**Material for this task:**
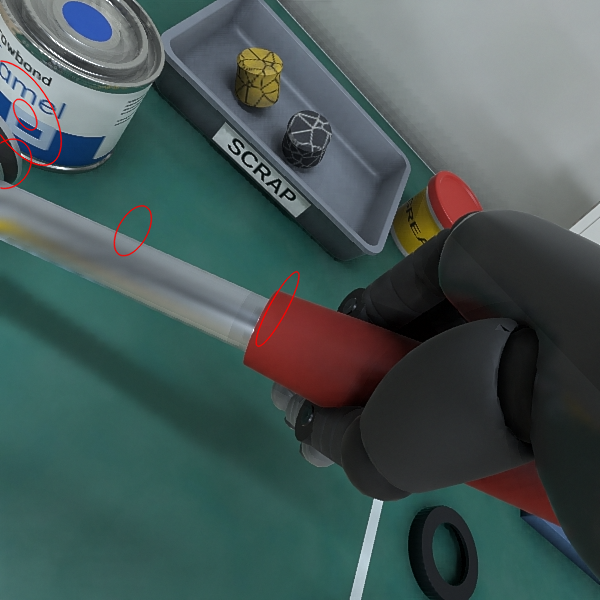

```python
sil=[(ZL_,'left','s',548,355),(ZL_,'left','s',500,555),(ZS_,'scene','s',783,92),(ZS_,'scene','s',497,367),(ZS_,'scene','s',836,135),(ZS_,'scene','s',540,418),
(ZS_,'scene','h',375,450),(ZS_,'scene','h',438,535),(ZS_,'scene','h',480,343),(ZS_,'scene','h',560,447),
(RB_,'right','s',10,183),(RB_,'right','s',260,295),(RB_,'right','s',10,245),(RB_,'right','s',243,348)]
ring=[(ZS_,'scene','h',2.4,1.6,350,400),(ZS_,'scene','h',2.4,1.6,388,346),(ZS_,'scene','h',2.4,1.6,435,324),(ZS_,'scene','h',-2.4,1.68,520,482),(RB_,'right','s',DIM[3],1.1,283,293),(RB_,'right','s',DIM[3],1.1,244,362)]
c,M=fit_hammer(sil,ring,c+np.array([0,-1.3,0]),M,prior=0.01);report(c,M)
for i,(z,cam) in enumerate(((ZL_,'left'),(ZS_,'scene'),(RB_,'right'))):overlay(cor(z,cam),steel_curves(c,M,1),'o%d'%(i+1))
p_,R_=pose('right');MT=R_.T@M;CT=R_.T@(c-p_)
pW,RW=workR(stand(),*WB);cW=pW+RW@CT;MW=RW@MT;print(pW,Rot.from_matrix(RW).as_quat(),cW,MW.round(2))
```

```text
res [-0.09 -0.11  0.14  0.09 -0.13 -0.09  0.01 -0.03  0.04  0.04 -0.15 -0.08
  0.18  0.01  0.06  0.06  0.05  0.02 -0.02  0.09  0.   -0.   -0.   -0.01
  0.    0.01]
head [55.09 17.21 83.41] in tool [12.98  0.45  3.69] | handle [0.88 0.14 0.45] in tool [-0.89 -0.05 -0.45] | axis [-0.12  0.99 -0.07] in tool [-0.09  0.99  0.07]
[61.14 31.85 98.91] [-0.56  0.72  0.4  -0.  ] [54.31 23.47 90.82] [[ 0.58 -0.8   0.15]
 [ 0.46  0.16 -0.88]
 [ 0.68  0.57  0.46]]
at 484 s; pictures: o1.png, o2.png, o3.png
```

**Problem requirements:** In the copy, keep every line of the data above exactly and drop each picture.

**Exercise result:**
```python
sil=[(ZL_,'left','s',548,355),(ZL_,'left','s',500,555),(ZS_,'scene','s',783,92),(ZS_,'scene','s',497,367),(ZS_,'scene','s',836,135),(ZS_,'scene','s',540,418),
(ZS_,'scene','h',375,450),(ZS_,'scene','h',438,535),(ZS_,'scene','h',480,343),(ZS_,'scene','h',560,447),
(RB_,'right','s',10,183),(RB_,'right','s',260,295),(RB_,'right','s',10,245),(RB_,'right','s',243,348)]
ring=[(ZS_,'scene','h',2.4,1.6,350,400),(ZS_,'scene','h',2.4,1.6,388,346),(ZS_,'scene','h',2.4,1.6,435,324),(ZS_,'scene','h',-2.4,1.68,520,482),(RB_,'right','s',DIM[3],1.1,283,293),(RB_,'right','s',DIM[3],1.1,244,362)]
c,M=fit_hammer(sil,ring,c+np.array([0,-1.3,0]),M,prior=0.01);report(c,M)
for i,(z,cam) in enumerate(((ZL_,'left'),(ZS_,'scene'),(RB_,'right'))):overlay(cor(z,cam),steel_curves(c,M,1),'o%d'%(i+1))
p_,R_=pose('right');MT=R_.T@M;CT=R_.T@(c-p_)
pW,RW=workR(stand(),*WB);cW=pW+RW@CT;MW=RW@MT;print(pW,Rot.from_matrix(RW).as_quat(),cW,MW.round(2))
```

```text
res [-0.09 -0.11  0.14  0.09 -0.13 -0.09  0.01 -0.03  0.04  0.04 -0.15 -0.08
  0.18  0.01  0.06  0.06  0.05  0.02 -0.02  0.09  0.   -0.   -0.   -0.01
  0.    0.01]
head [55.09 17.21 83.41] in tool [12.98  0.45  3.69] | handle [0.88 0.14 0.45] in tool [-0.89 -0.05 -0.45] | axis [-0.12  0.99 -0.07] in tool [-0.09  0.99  0.07]
[61.14 31.85 98.91] [-0.56  0.72  0.4  -0.  ] [54.31 23.47 90.82] [[ 0.58 -0.8   0.15]
 [ 0.46  0.16 -0.88]
 [ 0.68  0.57  0.46]]
at 484 s; pictures: o1.png, o2.png, o3.png
```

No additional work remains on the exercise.